The word "operation" is one of the most overloaded terms in ML systems. It is used loosely for any computation, formally for a node in a computational graph, and informally for the whole pipeline ("the matmul op", "the attention op", "a fused op"). Most of this article uses the framework definition: an op is a registered primitive with a name, a type signature, and one or more device kernels.
Three closely related concepts often get conflated. Keeping them straight makes the rest of this article easier to follow.
| Concept | Meaning | Example |
|---|---|---|
| Op | The abstract computational primitive defined by the framework. It has a name, input and output type signatures, attributes, and a gradient rule. | aten::matmul, tf.raw_ops.Conv2D, jnp.add |
| Node | An instance of an op inside a specific computational graph, bound to particular input tensors. | The matmul node that multiplies activations of layer 7 by its weight matrix |
| Kernel | The concrete device-specific implementation that actually executes the op on hardware. | A CUDA kernel for matmul on NVIDIA GPUs, an OpenMP loop on CPU, an MPS kernel on Apple silicon |
A single op can have many kernels: float32 vs float16, CPU vs GPU, NCHW vs NHWC layout, with or without cuDNN. When the framework executes a node, it dispatches to the kernel that matches the input device, dtype, and layout. TensorFlow calls this the OpKernel system; PyTorch calls it the dispatcher.
Every framework has its own conventions for how ops are defined, registered, and called. The differences matter when you write custom ops or read framework internals.
TensorFlow was built around an explicit op registry. Each op is registered in C++ with a name, an input/output signature, and any attributes, and is then bound to one or more OpKernel implementations. The Python API exposes the raw registry through tf.raw_ops, while higher level functions (tf.matmul, tf.nn.conv2d) wrap those raw ops with shape inference, broadcasting, and gradient rules. Gradients are registered separately via RegisterGradient. TensorFlow ships with on the order of a thousand ops, and missing an installed kernel for a given device produces the well known "OpKernel not registered" error.
PyTorch keeps its operator library in the aten ("a tensor") namespace, exposed in Python as torch.ops.aten. Operator schemas are listed in aten/src/ATen/native/native_functions.yaml, and a code generator (torchgen) processes that file to emit C++ bindings, autograd glue, and Python entry points. The framework ships with more than two thousand ops covering everything from aten::add to aten::scaled_dot_product_attention. At runtime, a component called the dispatcher decides which kernel to run based on the input device, dtype, autograd state, autocast state, and any active vmap or functorch transform. PyTorch also exposes torch.nn.functional (stateless functional ops like F.relu, F.conv2d) and torch.nn modules that wrap them with parameters.
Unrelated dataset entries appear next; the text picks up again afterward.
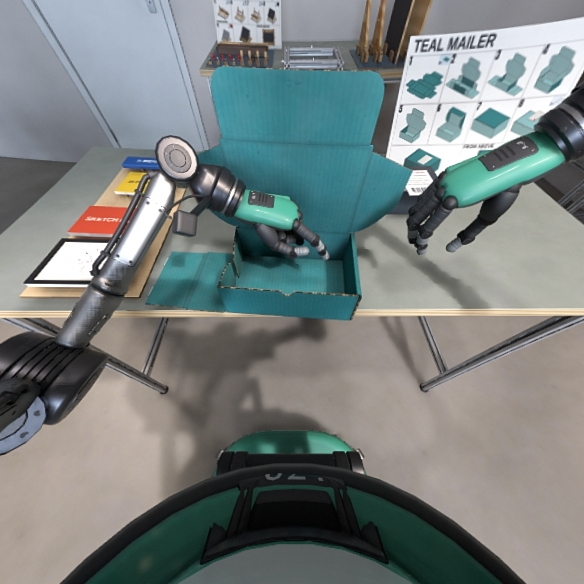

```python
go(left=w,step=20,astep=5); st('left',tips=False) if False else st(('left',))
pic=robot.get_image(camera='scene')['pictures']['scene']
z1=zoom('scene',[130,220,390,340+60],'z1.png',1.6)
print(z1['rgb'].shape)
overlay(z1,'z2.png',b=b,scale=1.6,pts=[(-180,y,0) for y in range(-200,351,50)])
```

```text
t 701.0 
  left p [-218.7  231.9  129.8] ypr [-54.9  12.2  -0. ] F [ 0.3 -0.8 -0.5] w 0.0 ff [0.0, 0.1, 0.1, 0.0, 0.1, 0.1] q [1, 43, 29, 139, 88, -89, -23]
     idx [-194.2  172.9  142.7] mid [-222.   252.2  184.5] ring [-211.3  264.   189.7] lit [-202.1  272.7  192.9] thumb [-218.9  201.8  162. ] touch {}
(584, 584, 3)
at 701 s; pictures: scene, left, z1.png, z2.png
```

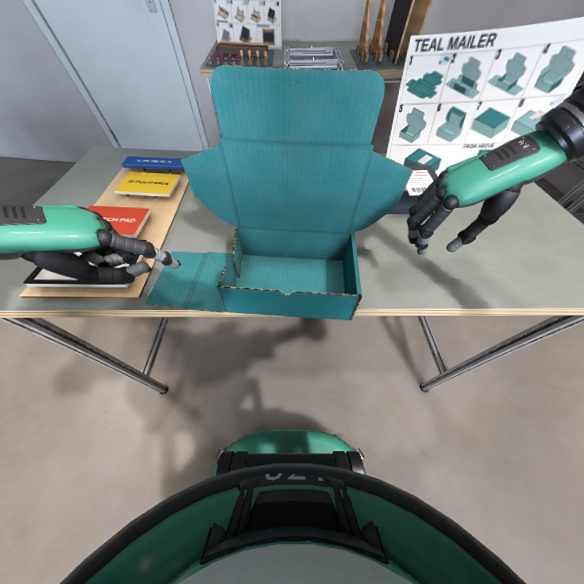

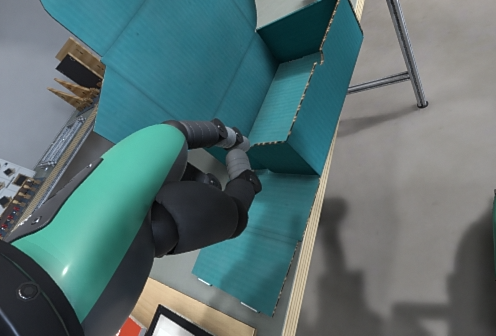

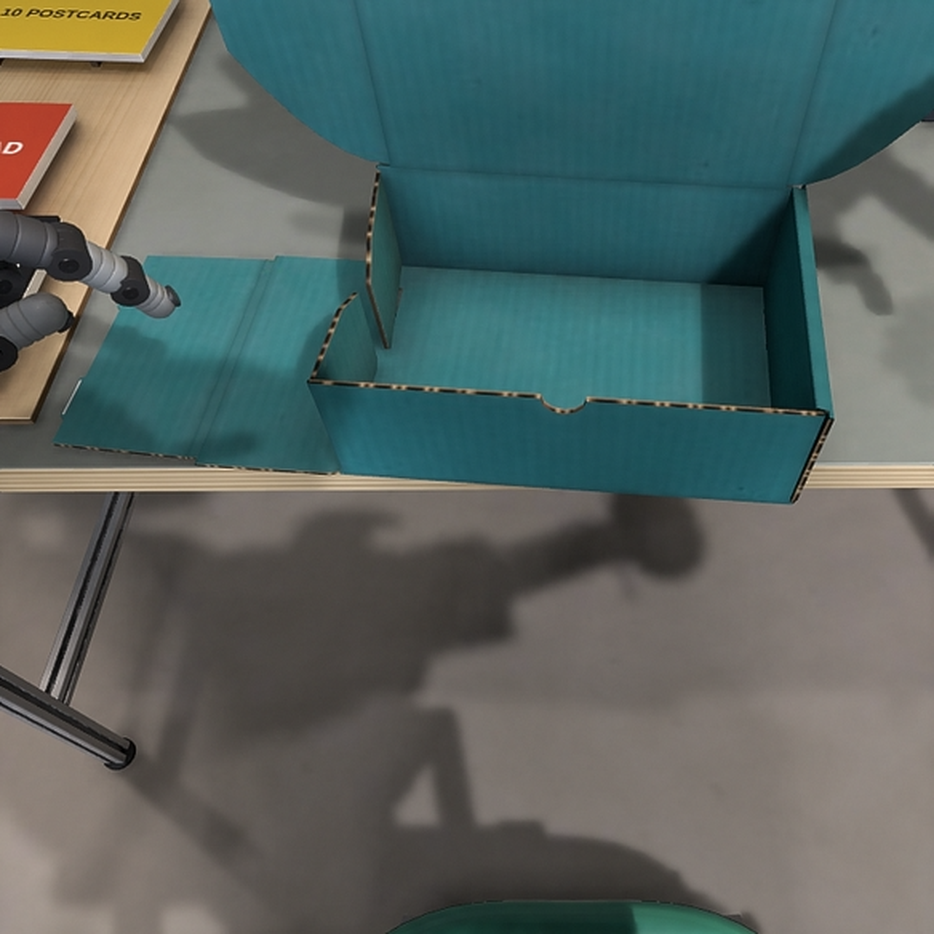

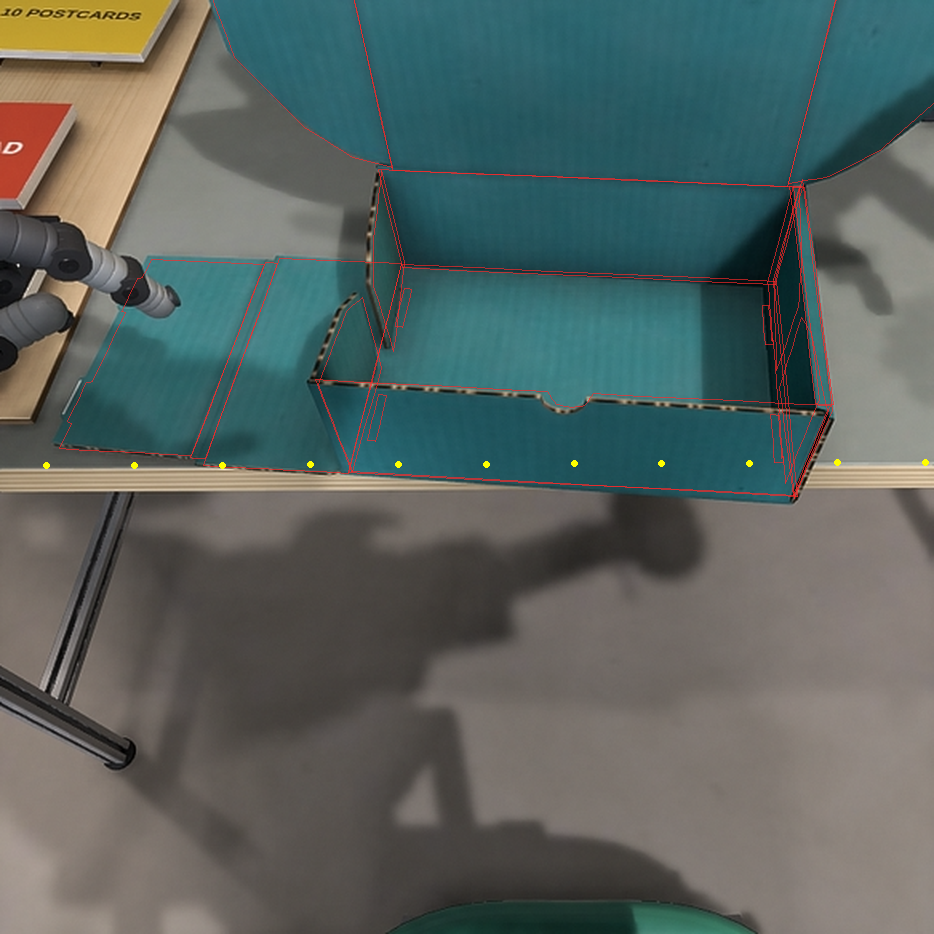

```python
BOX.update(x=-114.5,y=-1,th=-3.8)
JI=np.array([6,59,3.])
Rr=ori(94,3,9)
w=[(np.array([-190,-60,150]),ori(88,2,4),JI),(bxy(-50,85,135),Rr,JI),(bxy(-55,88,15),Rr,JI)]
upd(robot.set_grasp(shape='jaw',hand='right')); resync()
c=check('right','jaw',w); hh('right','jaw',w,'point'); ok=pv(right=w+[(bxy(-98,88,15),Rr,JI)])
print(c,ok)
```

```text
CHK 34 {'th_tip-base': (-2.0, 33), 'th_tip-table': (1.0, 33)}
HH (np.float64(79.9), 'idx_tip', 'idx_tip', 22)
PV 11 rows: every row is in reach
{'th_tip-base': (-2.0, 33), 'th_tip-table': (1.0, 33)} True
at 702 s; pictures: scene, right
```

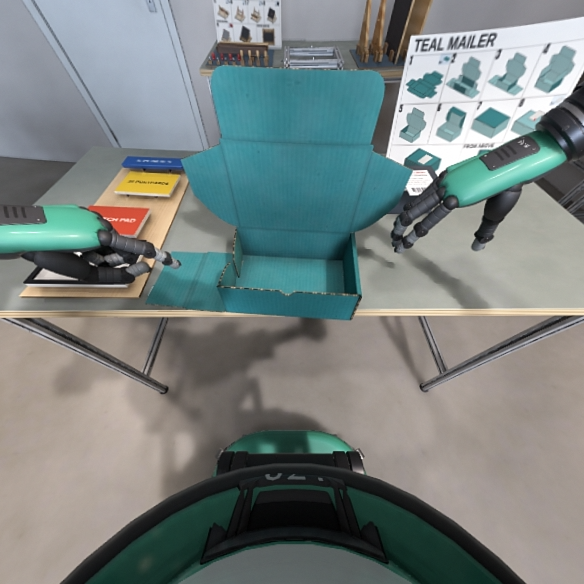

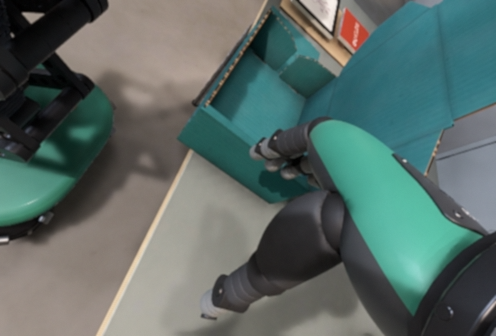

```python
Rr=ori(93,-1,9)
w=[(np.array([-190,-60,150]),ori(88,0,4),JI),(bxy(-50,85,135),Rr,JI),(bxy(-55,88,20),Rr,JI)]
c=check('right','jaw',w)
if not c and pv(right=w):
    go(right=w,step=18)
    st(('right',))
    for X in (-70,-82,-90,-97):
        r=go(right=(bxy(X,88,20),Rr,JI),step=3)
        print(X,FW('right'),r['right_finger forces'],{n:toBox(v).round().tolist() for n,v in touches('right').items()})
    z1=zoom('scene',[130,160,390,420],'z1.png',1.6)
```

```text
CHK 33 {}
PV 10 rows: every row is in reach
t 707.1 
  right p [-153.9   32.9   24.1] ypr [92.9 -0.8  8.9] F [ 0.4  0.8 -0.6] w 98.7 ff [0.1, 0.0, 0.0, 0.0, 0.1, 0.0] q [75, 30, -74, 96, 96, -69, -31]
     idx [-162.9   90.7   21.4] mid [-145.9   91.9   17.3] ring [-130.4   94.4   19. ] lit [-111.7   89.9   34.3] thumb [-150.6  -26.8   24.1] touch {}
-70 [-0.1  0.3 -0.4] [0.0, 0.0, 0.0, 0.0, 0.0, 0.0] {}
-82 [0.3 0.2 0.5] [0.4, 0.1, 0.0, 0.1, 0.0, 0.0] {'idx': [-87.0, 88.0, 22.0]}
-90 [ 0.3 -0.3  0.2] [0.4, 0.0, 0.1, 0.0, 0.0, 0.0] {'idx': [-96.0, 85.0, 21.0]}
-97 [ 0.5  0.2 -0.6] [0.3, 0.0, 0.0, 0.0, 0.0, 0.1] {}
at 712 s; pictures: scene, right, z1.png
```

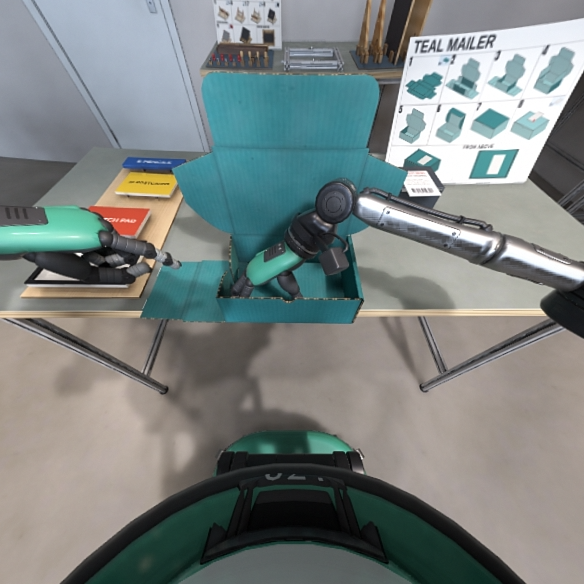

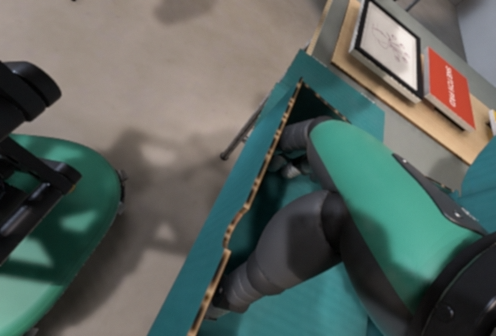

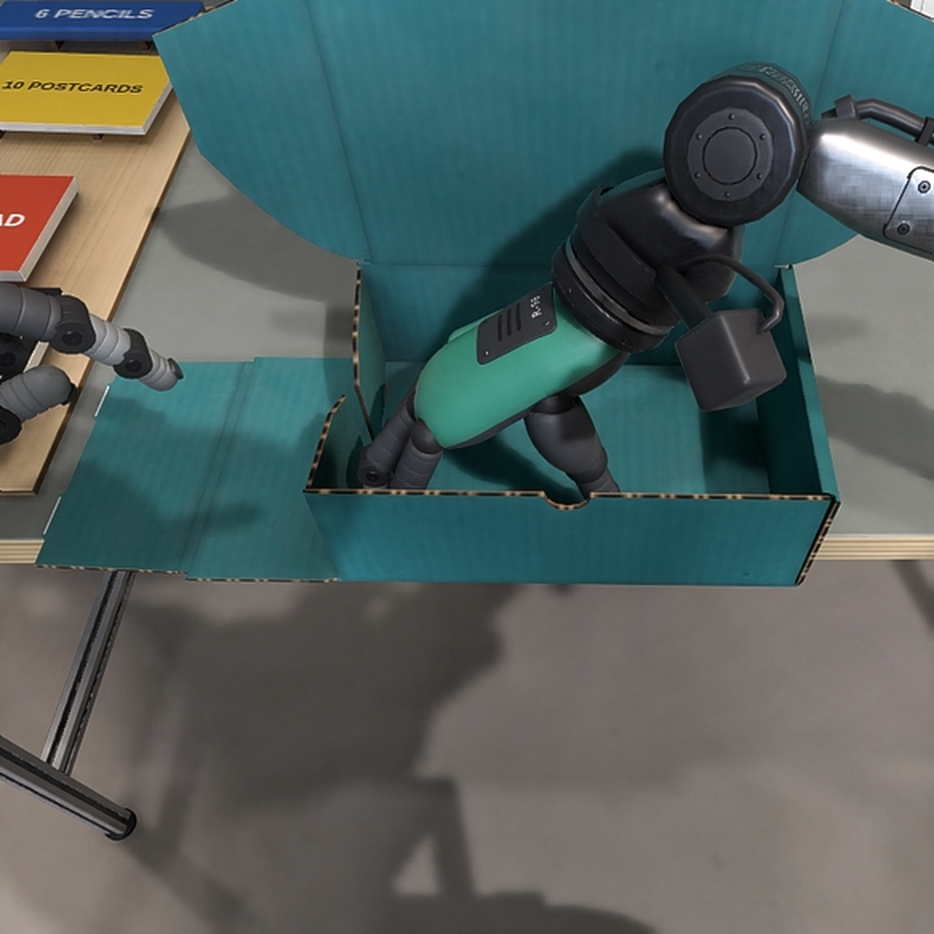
JAX takes a different approach. Users write code in jax.numpy (a NumPy-like API), and jit traces the Python function into an intermediate representation called jaxpr, which is then lowered to StableHLO and handed to the XLA compiler. The set of "ops" a JAX program ultimately runs is the set of HLO primitives that XLA understands, not a fixed framework-side registry. This makes JAX much smaller in op surface area but heavily dependent on XLA for performance.
ONNX (Open Neural Network Exchange) defines a portable, versioned op set that acts as an interchange format between frameworks. An ONNX model is a graph of standardized ops such as Conv, MatMul, Relu, and Softmax, grouped into opset versions (opset 1 through opset 22+ as of 2025). Two domains exist: ai.onnx for the core neural network ops and ai.onnx.ml for classical ML ops like decision trees. Inference engines like ONNX Runtime, TensorRT, and OpenVINO consume these models and dispatch each op to a hardware-specific implementation.
| Framework | Op namespace | Where ops live | Default execution model |
|---|---|---|---|
| TensorFlow | tf.raw_ops | C++ OpKernel registry | Graph (tf.function) or eager |
| PyTorch | torch.ops.aten | native_functions.yaml and aten/src/ATen/native | Eager by default, graph via torch.compile |
| JAX | jax.numpy (traced to HLO) | XLA HLO primitives | Traced and JIT-compiled with XLA |
| ONNX | ai.onnx, ai.onnx.ml | Versioned opsets | Interchange format consumed by runtimes |
Almost every modern framework groups ops into a handful of broad categories. The exact names differ, but the categories are stable across TensorFlow, PyTorch, JAX, and ONNX.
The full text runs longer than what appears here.